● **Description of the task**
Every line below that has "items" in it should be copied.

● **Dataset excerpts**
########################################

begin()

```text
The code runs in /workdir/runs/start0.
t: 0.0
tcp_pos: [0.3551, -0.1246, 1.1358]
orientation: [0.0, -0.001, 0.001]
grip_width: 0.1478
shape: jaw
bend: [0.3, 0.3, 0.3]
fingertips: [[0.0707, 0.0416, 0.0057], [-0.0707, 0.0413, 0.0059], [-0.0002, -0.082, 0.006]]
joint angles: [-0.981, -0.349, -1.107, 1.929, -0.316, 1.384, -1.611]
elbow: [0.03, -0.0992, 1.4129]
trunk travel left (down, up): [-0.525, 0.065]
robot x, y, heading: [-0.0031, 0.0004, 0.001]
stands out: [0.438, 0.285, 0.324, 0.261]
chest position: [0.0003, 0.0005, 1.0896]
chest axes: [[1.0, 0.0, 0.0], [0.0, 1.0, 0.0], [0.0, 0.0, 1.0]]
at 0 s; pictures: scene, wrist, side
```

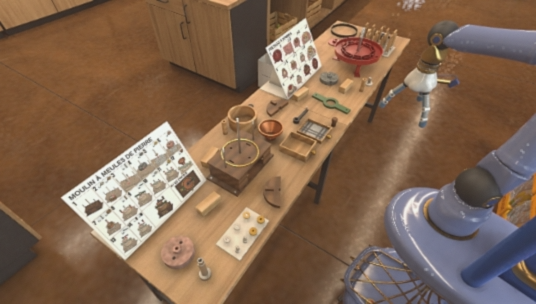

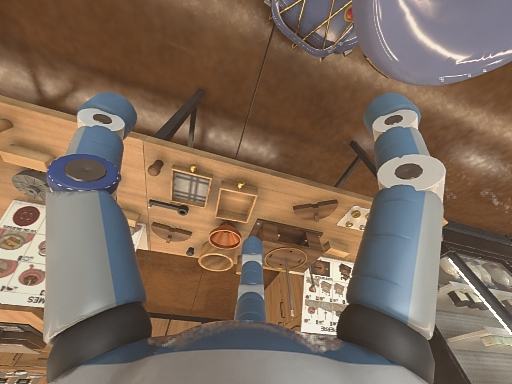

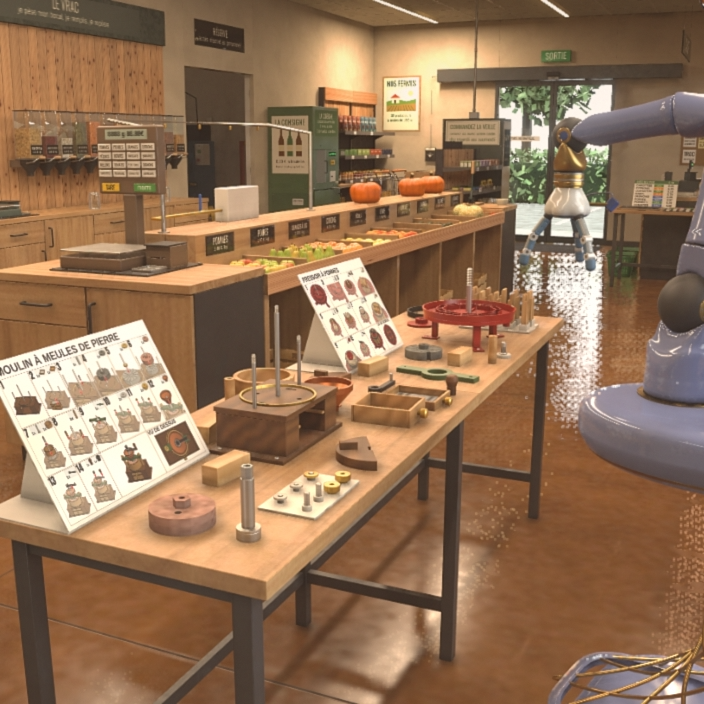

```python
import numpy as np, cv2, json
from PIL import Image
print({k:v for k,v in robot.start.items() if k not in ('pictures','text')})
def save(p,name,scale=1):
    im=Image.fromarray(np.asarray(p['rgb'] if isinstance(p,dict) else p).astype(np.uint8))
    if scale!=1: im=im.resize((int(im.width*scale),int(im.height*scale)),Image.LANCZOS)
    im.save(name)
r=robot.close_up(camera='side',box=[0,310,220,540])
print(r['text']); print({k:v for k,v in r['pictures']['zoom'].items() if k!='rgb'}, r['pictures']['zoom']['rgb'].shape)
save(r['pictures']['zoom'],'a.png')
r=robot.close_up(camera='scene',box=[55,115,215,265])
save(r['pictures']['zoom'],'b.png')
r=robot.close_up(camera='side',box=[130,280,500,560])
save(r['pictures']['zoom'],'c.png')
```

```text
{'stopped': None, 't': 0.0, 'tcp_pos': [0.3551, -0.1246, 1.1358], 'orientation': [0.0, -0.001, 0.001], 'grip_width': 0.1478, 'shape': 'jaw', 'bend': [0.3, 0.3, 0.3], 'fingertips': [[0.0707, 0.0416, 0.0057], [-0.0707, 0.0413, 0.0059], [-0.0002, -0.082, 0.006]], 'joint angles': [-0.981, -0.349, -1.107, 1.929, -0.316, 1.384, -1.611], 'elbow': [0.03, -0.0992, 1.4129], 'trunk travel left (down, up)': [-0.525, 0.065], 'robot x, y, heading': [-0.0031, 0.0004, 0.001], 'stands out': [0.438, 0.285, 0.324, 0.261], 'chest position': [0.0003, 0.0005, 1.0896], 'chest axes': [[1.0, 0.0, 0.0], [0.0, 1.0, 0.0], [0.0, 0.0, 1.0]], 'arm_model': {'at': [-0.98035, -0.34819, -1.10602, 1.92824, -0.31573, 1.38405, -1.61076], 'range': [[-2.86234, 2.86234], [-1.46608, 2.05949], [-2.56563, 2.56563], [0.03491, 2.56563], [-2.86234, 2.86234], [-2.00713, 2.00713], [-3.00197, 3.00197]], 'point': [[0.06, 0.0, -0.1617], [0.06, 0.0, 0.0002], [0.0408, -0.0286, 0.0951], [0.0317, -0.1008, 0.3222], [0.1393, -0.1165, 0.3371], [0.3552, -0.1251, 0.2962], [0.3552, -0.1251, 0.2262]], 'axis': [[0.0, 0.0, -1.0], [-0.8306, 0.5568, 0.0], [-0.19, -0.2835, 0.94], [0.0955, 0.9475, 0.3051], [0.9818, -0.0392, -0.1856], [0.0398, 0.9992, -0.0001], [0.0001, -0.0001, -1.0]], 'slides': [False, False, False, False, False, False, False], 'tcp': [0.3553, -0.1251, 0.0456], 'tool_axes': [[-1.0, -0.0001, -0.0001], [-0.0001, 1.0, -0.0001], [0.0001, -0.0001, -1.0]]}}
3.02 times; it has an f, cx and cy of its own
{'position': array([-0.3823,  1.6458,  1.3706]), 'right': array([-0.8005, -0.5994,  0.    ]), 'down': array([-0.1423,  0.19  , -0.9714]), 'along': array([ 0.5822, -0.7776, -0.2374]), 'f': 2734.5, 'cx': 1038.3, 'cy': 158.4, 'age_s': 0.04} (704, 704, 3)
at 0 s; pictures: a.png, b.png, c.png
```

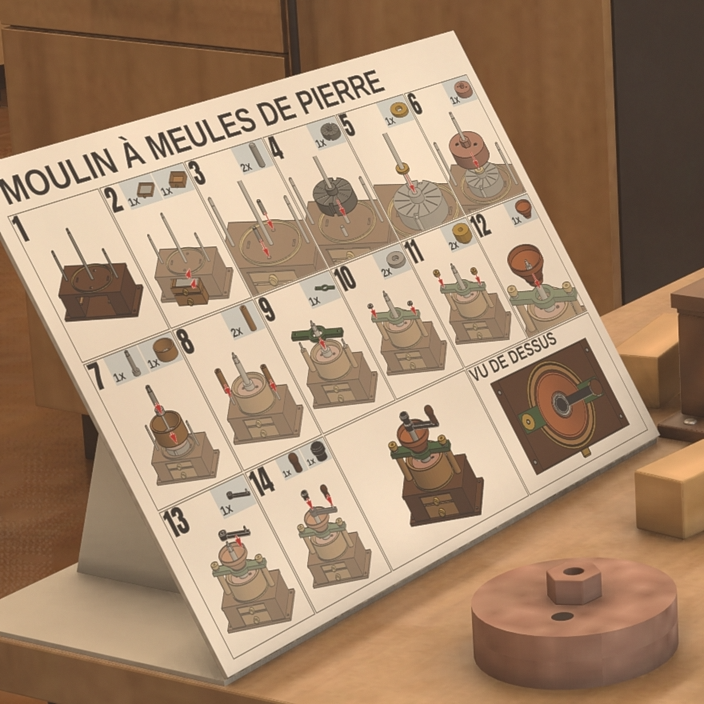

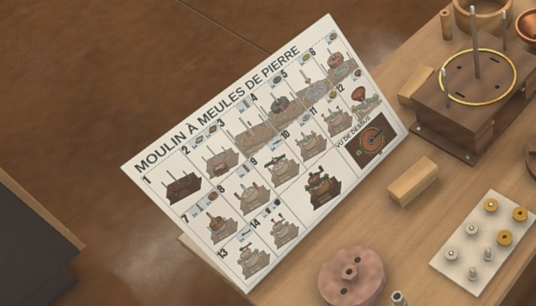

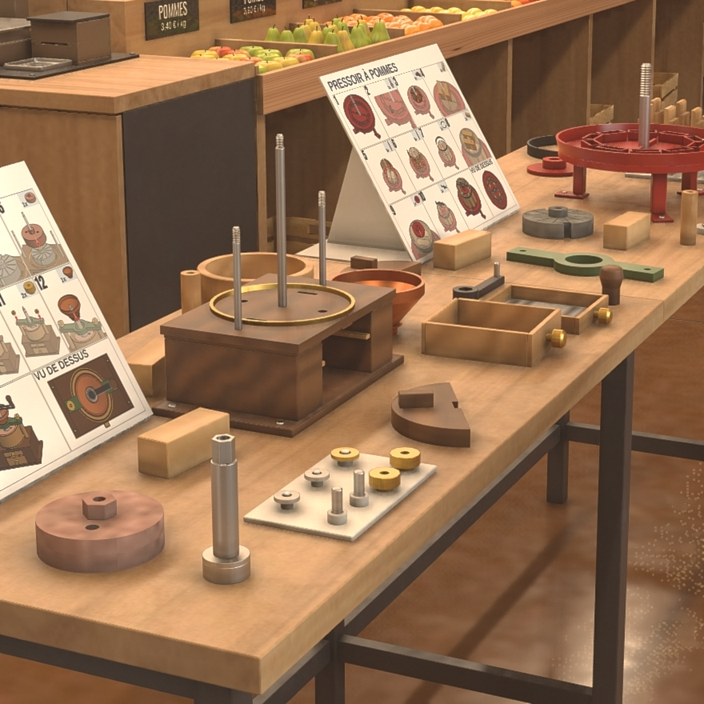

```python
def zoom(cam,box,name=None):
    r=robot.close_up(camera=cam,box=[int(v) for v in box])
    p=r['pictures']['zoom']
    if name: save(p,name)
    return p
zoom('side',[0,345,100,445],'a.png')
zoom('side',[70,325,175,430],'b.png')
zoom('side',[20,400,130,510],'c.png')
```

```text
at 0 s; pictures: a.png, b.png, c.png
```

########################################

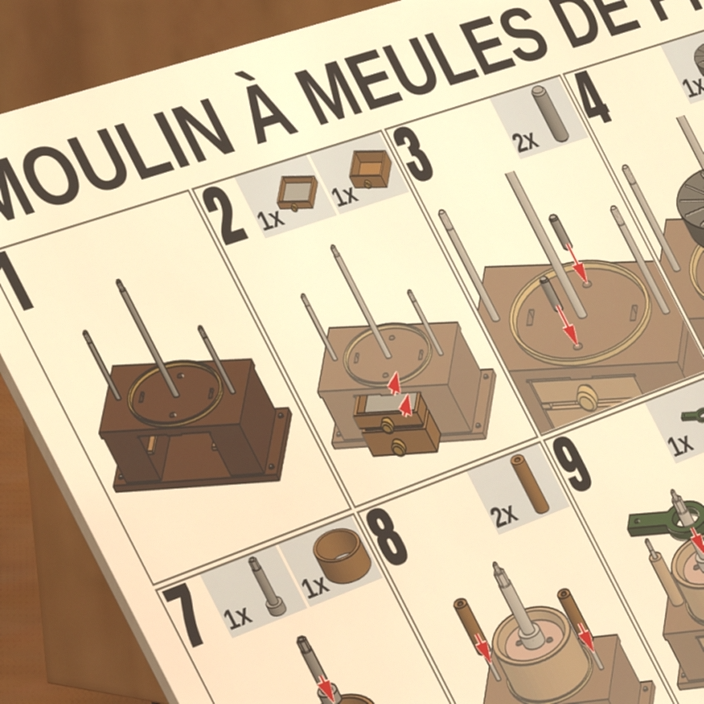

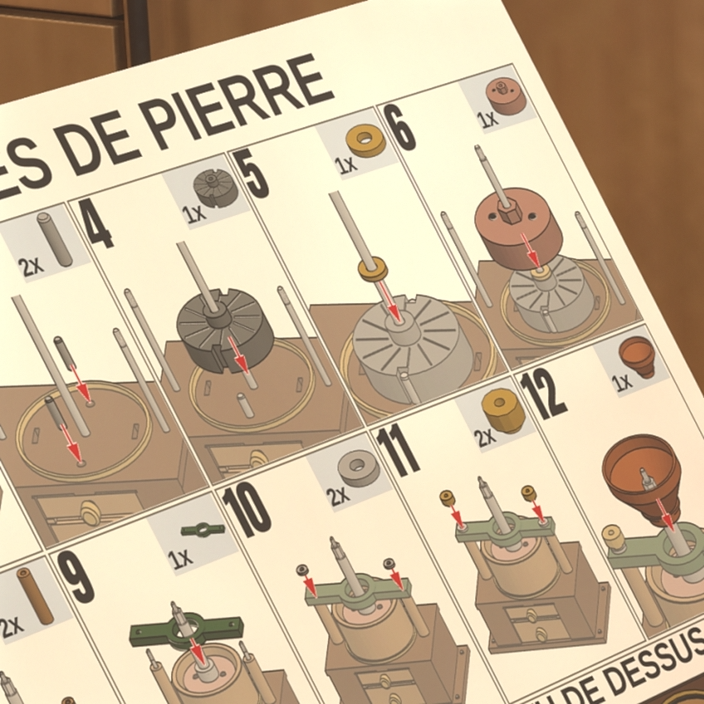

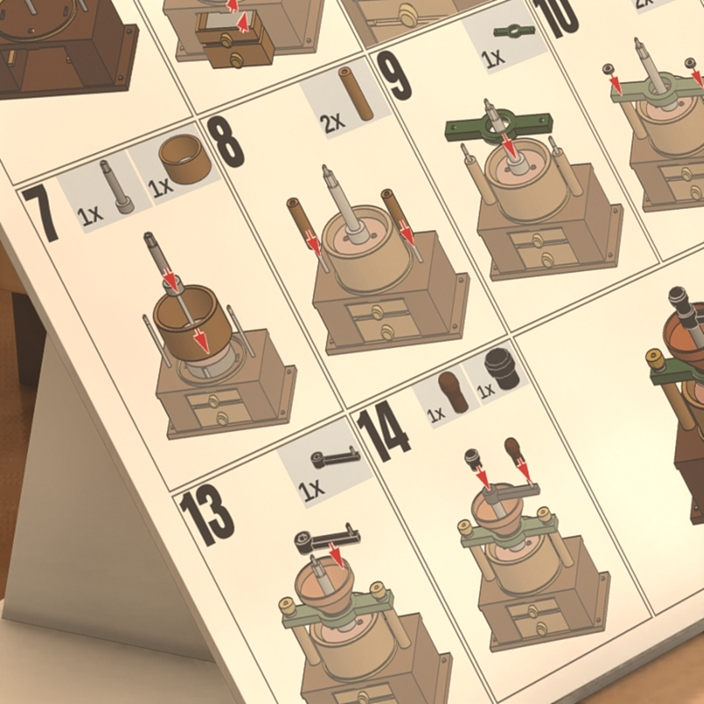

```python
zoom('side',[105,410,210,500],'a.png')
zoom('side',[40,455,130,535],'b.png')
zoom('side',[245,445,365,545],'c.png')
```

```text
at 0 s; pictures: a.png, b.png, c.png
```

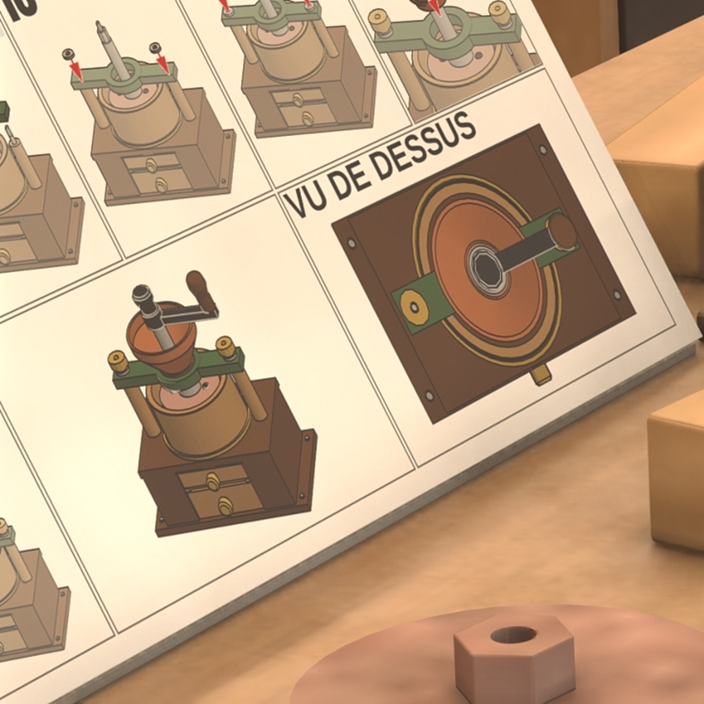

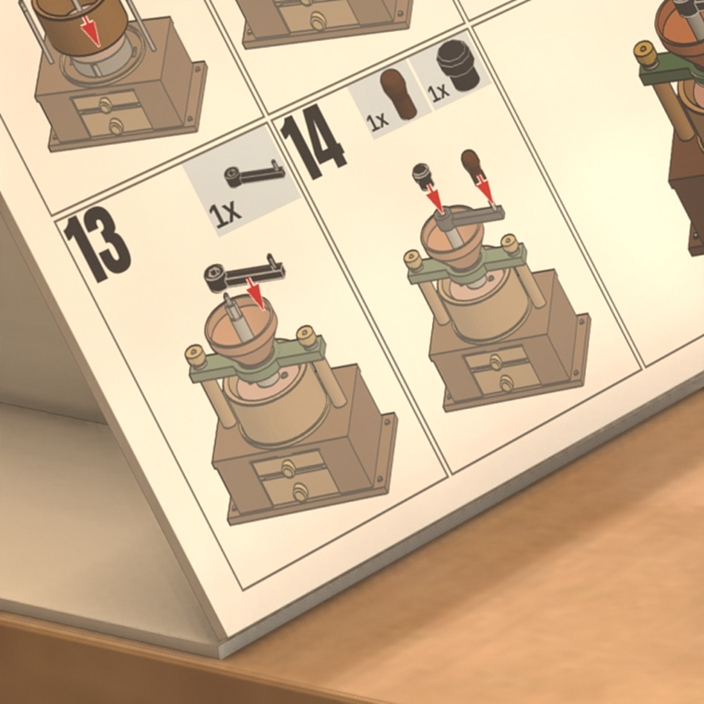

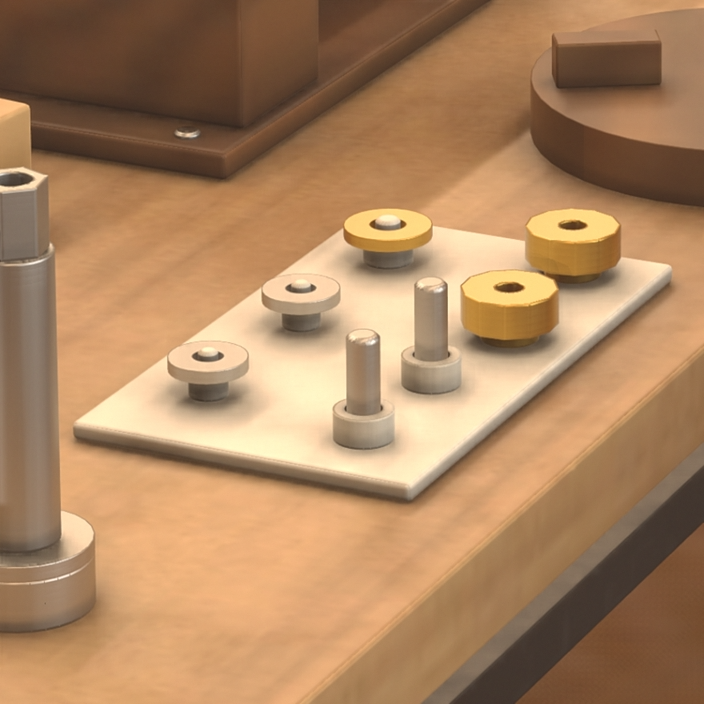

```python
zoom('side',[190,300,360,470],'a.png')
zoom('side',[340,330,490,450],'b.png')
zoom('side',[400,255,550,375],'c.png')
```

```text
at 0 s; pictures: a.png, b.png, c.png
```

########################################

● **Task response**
print({k:v for k,v in robot.start.items() if k not in ('pictures','text')})
print(r['text']); print({k:v for k,v in r['pictures']['zoom'].items() if k!='rgb'}, r['pictures']['zoom']['rgb'].shape)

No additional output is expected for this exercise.